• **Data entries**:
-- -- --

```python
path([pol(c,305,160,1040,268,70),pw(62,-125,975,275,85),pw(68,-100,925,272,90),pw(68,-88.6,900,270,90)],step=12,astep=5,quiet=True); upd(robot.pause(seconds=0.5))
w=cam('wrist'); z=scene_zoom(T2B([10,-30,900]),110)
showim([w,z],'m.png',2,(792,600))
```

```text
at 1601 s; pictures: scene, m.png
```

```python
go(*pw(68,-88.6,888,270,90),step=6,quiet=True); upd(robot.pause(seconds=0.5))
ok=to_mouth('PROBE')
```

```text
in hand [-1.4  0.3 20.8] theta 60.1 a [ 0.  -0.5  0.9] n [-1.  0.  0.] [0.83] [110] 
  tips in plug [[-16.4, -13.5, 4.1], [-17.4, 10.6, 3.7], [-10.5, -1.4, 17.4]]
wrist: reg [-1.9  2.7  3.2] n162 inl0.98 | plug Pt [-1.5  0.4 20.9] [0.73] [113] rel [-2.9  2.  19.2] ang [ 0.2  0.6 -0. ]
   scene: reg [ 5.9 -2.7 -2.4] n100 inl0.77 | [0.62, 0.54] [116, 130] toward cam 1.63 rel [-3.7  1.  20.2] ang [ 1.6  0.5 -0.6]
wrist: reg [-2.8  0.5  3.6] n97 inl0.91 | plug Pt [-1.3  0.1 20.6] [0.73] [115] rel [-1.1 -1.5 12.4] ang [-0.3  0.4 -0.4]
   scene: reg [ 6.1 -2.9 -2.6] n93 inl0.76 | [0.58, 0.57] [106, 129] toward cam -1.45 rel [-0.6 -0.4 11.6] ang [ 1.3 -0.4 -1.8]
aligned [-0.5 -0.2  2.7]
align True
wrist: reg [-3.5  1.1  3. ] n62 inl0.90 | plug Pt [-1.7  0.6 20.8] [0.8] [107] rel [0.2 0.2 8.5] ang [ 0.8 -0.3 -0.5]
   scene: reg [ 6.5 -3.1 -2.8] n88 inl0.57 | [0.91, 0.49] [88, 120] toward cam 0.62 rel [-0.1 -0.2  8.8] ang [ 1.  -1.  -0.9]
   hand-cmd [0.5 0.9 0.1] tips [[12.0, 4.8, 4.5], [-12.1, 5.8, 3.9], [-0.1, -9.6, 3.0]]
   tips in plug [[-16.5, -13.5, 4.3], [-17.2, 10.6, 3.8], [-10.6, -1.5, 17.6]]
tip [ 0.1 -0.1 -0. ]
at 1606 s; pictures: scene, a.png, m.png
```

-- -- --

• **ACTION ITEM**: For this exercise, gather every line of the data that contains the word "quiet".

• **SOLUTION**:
path([pol(c,305,160,1040,268,70),pw(62,-125,975,275,85),pw(68,-100,925,272,90),pw(68,-88.6,900,270,90)],step=12,astep=5,quiet=True); upd(robot.pause(seconds=0.5))
go(*pw(68,-88.6,888,270,90),step=6,quiet=True); upd(robot.pause(seconds=0.5))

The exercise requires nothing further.